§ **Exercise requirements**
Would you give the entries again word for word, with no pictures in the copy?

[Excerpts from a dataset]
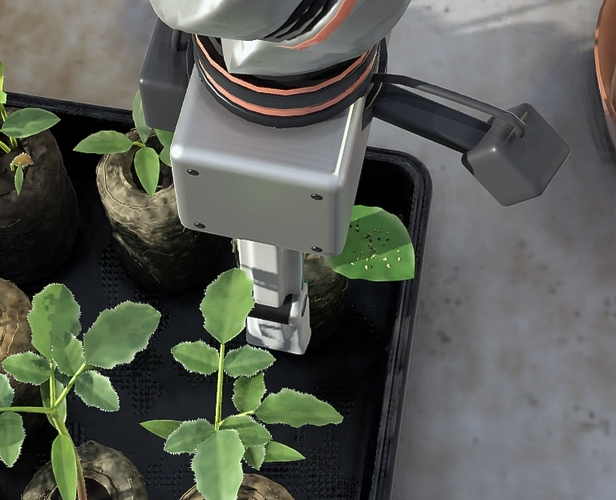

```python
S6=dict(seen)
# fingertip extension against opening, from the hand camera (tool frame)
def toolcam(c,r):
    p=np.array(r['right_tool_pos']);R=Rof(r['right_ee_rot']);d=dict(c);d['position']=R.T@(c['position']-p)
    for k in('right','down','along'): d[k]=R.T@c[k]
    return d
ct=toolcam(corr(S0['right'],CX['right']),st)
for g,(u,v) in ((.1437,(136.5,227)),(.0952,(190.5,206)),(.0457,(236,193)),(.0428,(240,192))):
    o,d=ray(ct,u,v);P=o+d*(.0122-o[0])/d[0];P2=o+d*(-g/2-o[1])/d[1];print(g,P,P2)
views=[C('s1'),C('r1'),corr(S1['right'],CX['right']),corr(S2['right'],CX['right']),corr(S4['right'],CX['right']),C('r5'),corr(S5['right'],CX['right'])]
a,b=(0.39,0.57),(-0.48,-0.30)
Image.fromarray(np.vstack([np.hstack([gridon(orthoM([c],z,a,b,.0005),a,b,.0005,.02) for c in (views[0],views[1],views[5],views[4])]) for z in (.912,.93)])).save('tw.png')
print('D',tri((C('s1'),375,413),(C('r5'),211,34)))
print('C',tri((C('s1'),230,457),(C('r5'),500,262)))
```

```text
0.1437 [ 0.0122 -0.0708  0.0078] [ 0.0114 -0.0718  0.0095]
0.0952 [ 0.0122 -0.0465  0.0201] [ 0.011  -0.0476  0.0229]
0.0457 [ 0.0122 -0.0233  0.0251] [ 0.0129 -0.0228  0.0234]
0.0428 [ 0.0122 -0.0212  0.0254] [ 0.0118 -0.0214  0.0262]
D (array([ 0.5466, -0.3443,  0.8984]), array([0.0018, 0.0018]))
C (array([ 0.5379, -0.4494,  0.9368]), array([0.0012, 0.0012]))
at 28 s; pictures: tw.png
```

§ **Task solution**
```python
S6=dict(seen)
# fingertip extension against opening, from the hand camera (tool frame)
def toolcam(c,r):
    p=np.array(r['right_tool_pos']);R=Rof(r['right_ee_rot']);d=dict(c);d['position']=R.T@(c['position']-p)
    for k in('right','down','along'): d[k]=R.T@c[k]
    return d
ct=toolcam(corr(S0['right'],CX['right']),st)
for g,(u,v) in ((.1437,(136.5,227)),(.0952,(190.5,206)),(.0457,(236,193)),(.0428,(240,192))):
    o,d=ray(ct,u,v);P=o+d*(.0122-o[0])/d[0];P2=o+d*(-g/2-o[1])/d[1];print(g,P,P2)
views=[C('s1'),C('r1'),corr(S1['right'],CX['right']),corr(S2['right'],CX['right']),corr(S4['right'],CX['right']),C('r5'),corr(S5['right'],CX['right'])]
a,b=(0.39,0.57),(-0.48,-0.30)
Image.fromarray(np.vstack([np.hstack([gridon(orthoM([c],z,a,b,.0005),a,b,.0005,.02) for c in (views[0],views[1],views[5],views[4])]) for z in (.912,.93)])).save('tw.png')
print('D',tri((C('s1'),375,413),(C('r5'),211,34)))
print('C',tri((C('s1'),230,457),(C('r5'),500,262)))
```

```text
0.1437 [ 0.0122 -0.0708  0.0078] [ 0.0114 -0.0718  0.0095]
0.0952 [ 0.0122 -0.0465  0.0201] [ 0.011  -0.0476  0.0229]
0.0457 [ 0.0122 -0.0233  0.0251] [ 0.0129 -0.0228  0.0234]
0.0428 [ 0.0122 -0.0212  0.0254] [ 0.0118 -0.0214  0.0262]
D (array([ 0.5466, -0.3443,  0.8984]), array([0.0018, 0.0018]))
C (array([ 0.5379, -0.4494,  0.9368]), array([0.0012, 0.0012]))
at 28 s; pictures: tw.png
```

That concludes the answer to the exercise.